The MeDuSA method developed in this study is based on such a cellular deconvolution strategy. It utilizes scRNA-seq data from small samples as a reference to estimate the abundances of cells in different states in bulk RNA-seq data. Many previously established cell deconvolution methods, due to limitations in model architecture, could only infer cell-type abundance (such as neutrophils), but were unable to accurately estimate cell-state abundance (such as activated neutrophils). The MeDuSA method employs mixed linear models to fit the transcriptome of individual cells, systematically reducing model residuals and optimizing estimation bias caused by strong correlations between cell states, thus accurately estimating the abundance of cell states. This analysis method, combining scRNA-seq and bulk RNA-seq, overcomes the bottleneck of studying cell states in large-scale biological databases, taking a critical step towards revealing the cell state dynamics behind diseases and their related biological mechanisms.

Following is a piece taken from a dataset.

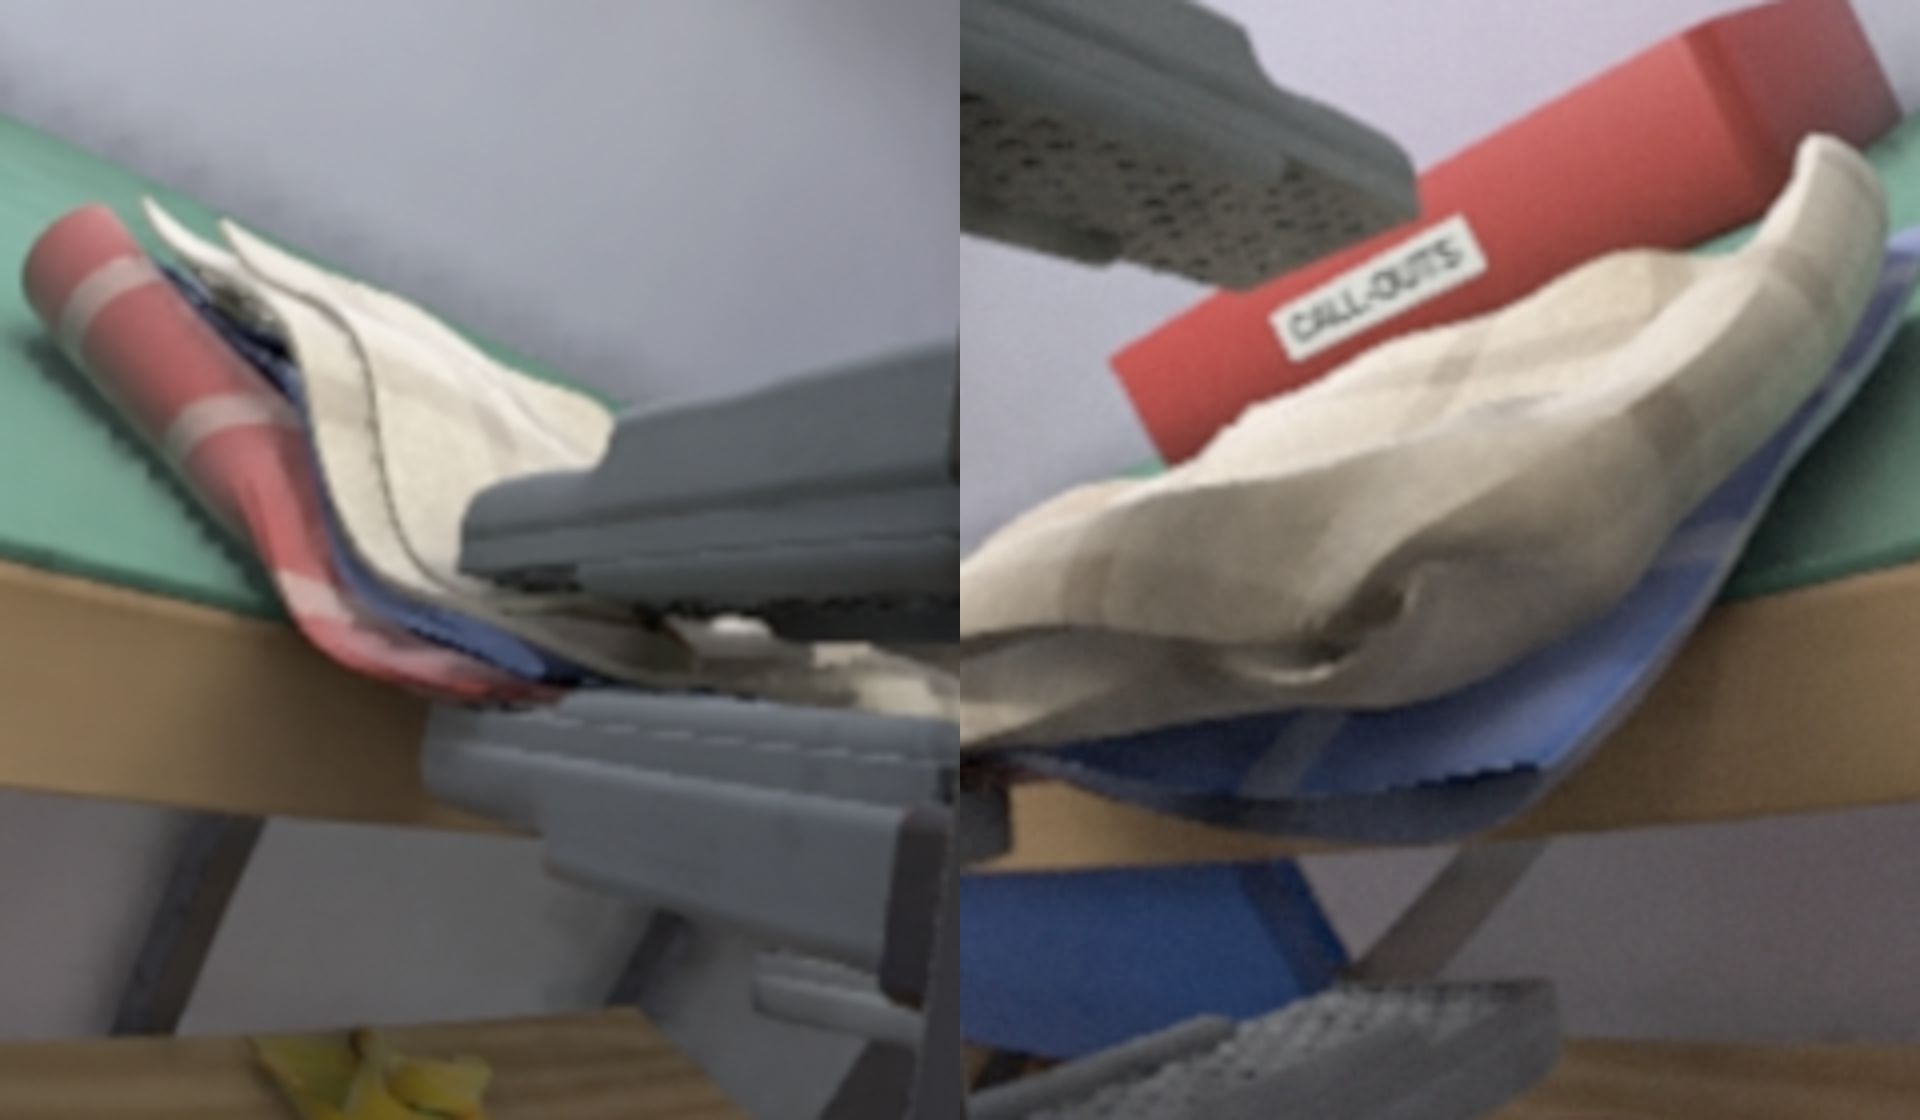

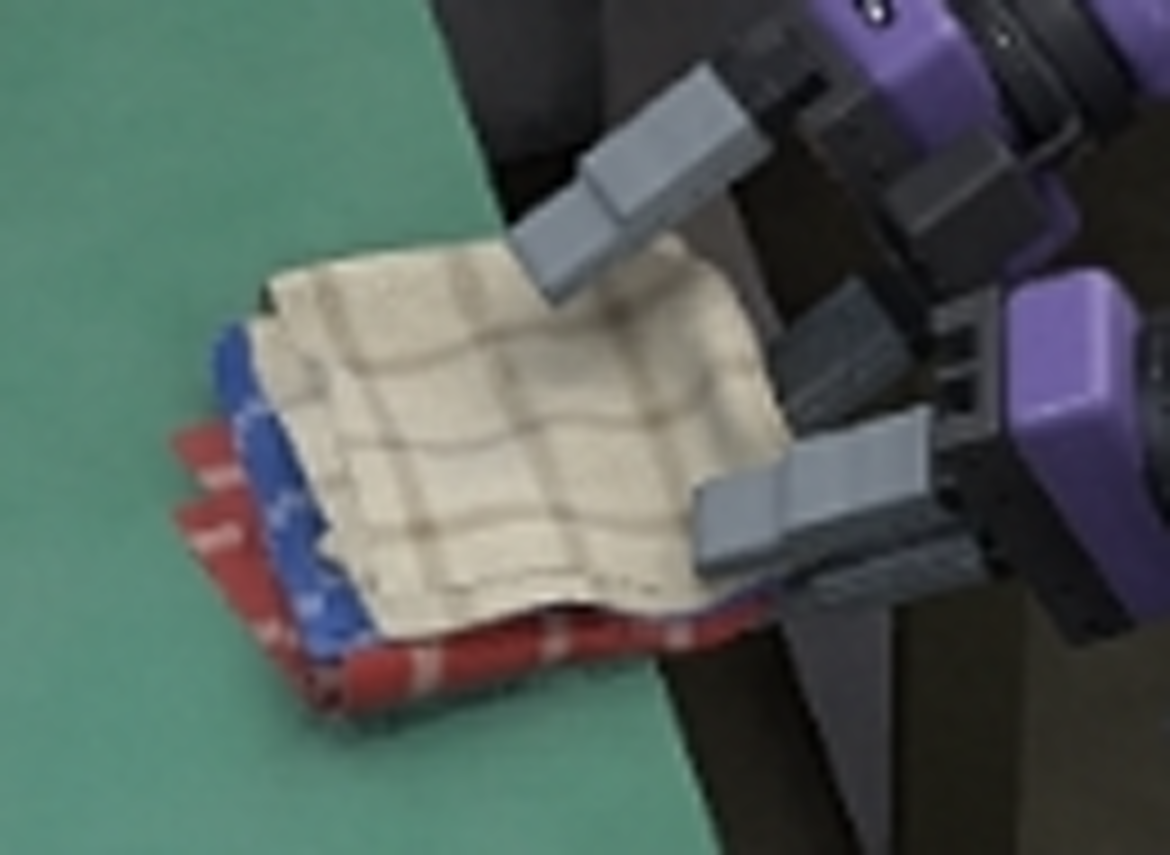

Figure 1. Conceptual diagram of the MeDuSA method

The authors used MeDuSA to perform a detailed analysis of bulk RNA-seq data from esophageal tissues from 710 donors. They found that, compared to normal esophageal tissue, the epithelial cells in the tissues of patients with esophageal tumors tended to be significantly biased towards the basal layer (proliferative layer). This finding aligns with the histological understanding that esophageal tumors mainly originate from the basal layer of the esophagus. The authors also analyzed data from the peripheral blood of 215 donors and found that, compared to healthy donors, the abundance of activated CD8+ T cells in the blood of COVID-19 patients was significantly increased. Furthermore, the abundance of activated CD8+ T cells was positively correlated with the severity of COVID-19 infection. In analyzing data from 507 melanoma patients, the authors found that most of the CD8+ T cells in these patients' tumor tissues were in an exhaustion state, and the proportion of cells in this exhausted state was positively associated with the degree of T cell receptor expansion. Notably, they also discovered a strong association between the exhaustion state of CD8+ T cells and the survival time, as well as the immune treatment response of melanoma patients. These results suggest that the state of CD8+ T cells could serve as an important biomarker, with significant implications for clinical decisions regarding the use of immunotherapy. In addition, by combining whole-genome sequencing data, the authors identified 162 genes with epithelial cell differentiation-dependent expression quantitative trait loci (eQTL), indicating that cell states play an important role in genetic regulation.

The study also outlined potential future research directions, suggesting that as spatial transcriptomics becomes more prevalent, the opportunity will arise to use spatial transcriptomics as a reference to infer the distribution of spatial cell states from bulk RNA-seq data. This research direction will further deepen our understanding of the cell state dynamics behind diseases, thereby opening new avenues for future disease prevention and treatment.

The MeDuSA method has been integrated into a user-friendly analysis software and has been open-sourced at the following link: https://github.com/LeonSong1995/MeDuSA.

This research was supported by the National Natural Science Foundation, Westlake Laboratory, Westlake Education Foundation, and the Research Center for Industries of the Future and High-Performance Computing Center of Westlake University.